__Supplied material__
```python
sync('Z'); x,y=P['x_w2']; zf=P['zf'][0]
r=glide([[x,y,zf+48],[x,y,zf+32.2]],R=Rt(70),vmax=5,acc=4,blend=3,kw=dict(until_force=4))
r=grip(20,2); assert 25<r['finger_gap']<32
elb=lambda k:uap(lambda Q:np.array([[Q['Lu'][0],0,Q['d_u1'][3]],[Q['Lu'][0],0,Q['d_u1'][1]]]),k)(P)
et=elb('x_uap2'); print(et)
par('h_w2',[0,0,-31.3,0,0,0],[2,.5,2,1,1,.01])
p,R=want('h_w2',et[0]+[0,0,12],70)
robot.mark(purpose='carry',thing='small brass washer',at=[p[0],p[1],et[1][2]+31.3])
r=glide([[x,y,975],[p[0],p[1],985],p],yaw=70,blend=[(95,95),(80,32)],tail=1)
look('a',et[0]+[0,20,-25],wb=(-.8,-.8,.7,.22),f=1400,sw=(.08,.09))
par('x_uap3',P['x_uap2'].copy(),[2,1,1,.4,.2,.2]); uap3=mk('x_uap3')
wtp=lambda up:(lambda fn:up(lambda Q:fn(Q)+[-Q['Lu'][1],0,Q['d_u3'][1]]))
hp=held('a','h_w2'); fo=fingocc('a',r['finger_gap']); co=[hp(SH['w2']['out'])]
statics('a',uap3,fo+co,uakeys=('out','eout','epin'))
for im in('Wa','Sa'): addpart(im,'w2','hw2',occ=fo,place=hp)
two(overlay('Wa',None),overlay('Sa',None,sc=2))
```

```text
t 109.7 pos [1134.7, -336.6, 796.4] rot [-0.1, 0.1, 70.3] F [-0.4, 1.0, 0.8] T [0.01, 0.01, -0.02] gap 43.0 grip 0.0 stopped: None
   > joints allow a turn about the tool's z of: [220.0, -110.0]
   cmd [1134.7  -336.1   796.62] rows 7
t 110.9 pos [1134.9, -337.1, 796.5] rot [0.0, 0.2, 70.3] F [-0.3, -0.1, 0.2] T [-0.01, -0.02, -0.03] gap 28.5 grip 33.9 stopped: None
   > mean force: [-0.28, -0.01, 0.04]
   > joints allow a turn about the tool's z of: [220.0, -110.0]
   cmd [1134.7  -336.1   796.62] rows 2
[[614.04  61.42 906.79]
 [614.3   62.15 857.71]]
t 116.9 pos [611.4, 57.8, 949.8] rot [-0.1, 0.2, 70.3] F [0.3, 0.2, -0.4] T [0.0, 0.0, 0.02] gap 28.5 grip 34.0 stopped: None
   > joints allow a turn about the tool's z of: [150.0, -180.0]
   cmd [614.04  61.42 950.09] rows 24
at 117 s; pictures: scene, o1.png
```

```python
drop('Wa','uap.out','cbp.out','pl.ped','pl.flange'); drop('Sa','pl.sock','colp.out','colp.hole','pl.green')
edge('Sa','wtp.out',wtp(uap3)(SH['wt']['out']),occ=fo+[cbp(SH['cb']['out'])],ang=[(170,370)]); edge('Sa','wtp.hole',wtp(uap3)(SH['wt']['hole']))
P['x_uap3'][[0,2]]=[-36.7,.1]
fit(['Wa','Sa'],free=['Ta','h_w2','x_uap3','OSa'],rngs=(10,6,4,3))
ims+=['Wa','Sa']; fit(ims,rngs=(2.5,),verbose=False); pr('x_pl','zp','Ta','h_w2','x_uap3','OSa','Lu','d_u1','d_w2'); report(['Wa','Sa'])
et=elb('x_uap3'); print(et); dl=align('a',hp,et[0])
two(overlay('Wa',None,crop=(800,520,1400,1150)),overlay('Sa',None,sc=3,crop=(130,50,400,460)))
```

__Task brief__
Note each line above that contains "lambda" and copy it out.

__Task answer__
elb=lambda k:uap(lambda Q:np.array([[Q['Lu'][0],0,Q['d_u1'][3]],[Q['Lu'][0],0,Q['d_u1'][1]]]),k)(P)
wtp=lambda up:(lambda fn:up(lambda Q:fn(Q)+[-Q['Lu'][1],0,Q['d_u3'][1]]))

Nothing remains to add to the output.